マッチこと近藤真彦氏が40年の時を経て入手した初代マーチK10型を、日産自動車大学校の学生たちが5校リレーでフルレストア。ATからMTへの換装、世界初の下回りまで及ぶ特殊塗装、107箇所の凹み修復などなど、昭和の伝説が、若き情熱と最新技術で「新車以上の輝き」を取り戻す。クルマ界隈の重鎮が絶賛した、感動の復活劇をご覧あれ。
●文/写真:月刊自家用車編集部(竹野由志雄)
思い出のマーチを「マニュアル」で楽しみたい。そんな想いからプロジェクトがスタート
今年のオートサロンでは日産自動車大学校の作品が展示されていたが、その真打ちとも言える作品が「マッチのマーチ」と名付けられた車両だ。
歌手・タレントでKONDO RACINGの監督も務める近藤真彦氏(マッチ)は、初代マーチのCMキャラクターを務め、「マッチのマーチ」のキャッチフレーズで同車を大ヒットに導いた立役者としても有名。
それから約40年、この思い出の初代マーチに乗りたくなり、自らネットを駆使して2014年に個人売買で「赤いマーチ」を入手したとのこと。ただ、ようやく見つけた車両はAT車だったそうだ。
初代マーチ(K10型)は、1982年から1992年まで製造販売されていた。車両重量600kg台の軽量ボディを武器にモータースポーツ分野でも活躍。1リッターの4気筒エンジンにはターボやターボ+スーパーチャージャー仕様も用意されるなど、ホットハッチとしても大きな存在感を盛っていた。
全国5校の学生が情熱を繋いだ「リレー・レストア」
実は近藤氏は、マーチは「マニュアル車で乗りたかった」とのこと。
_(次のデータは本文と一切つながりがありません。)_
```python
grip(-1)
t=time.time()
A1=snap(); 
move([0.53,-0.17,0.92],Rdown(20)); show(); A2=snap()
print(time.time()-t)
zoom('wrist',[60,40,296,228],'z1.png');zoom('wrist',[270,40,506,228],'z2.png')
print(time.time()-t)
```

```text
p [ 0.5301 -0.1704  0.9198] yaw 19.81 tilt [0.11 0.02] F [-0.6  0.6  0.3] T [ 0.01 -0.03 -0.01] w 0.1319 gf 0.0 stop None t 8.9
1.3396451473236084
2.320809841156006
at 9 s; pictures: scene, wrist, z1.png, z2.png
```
そんな話を近藤氏とも縁が深い日産自動車大学校(同校にはレース現場で実習を行う活動があるそうで、KONDO RACINGとも密接な関係を築いている)の学生が聞きつけ、「僕らにやらせて欲しい」ということになり、同校の全国5つのキャンパス(栃木・横浜・愛知・京都・愛媛)の学生たちがリレーでミッション換装とレストア整備を行う「マッチのマーチがあなたの街にリターンマッチ」プロジェクトが始動したそうだ。
車体はボディから下回りにかけて最新の「スクラッチシールド塗装」という工法で再塗装。剥離後に発見された107個もの凹み(エクボ)をひとつひとつ修復されている。
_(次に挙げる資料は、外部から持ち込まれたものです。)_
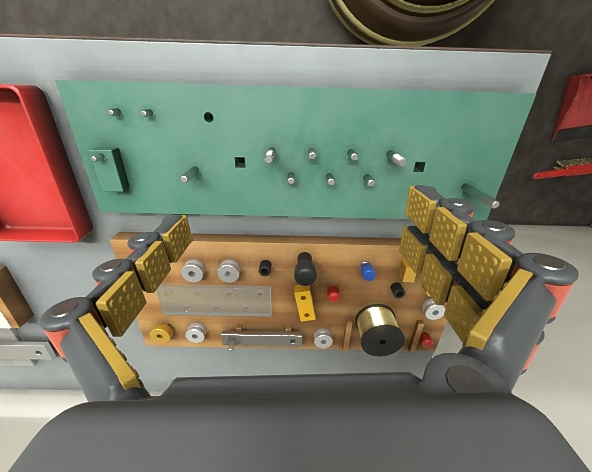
作業の各工程は各校が分担。主にエンジンとミッションなどの脱着整備は栃木校、ボディワークは京都校、エンジンのオーバーホールは愛媛校、部品の錆落としや内装まわりの調整は横浜校、そして車両の組付け、ミッション取り付けなどの最終仕上げは愛知校の学生たちが担当。
エンジンもフルオーバーホールしたうえ新車同様に再生。オルターネーターも鏡面のように研磨されている。
ボディサイドのデカールは現在新品は存在せず、新たに作り直している。
オートサロンのお披露目ではオーナーの近藤真彦氏も登壇し、そのクオリティに目頭を熱くさせるほど感動し、「ありがとう〜」を連呼していたほど。
さらにそのトークショーでは、日産のエスピノーザ社長のほか、サプライズでトヨタの豊田章男会長やHRCの渡辺康治社長も飛び入り登壇し、車両の完成度の高さを絶賛していたほどだったのだ。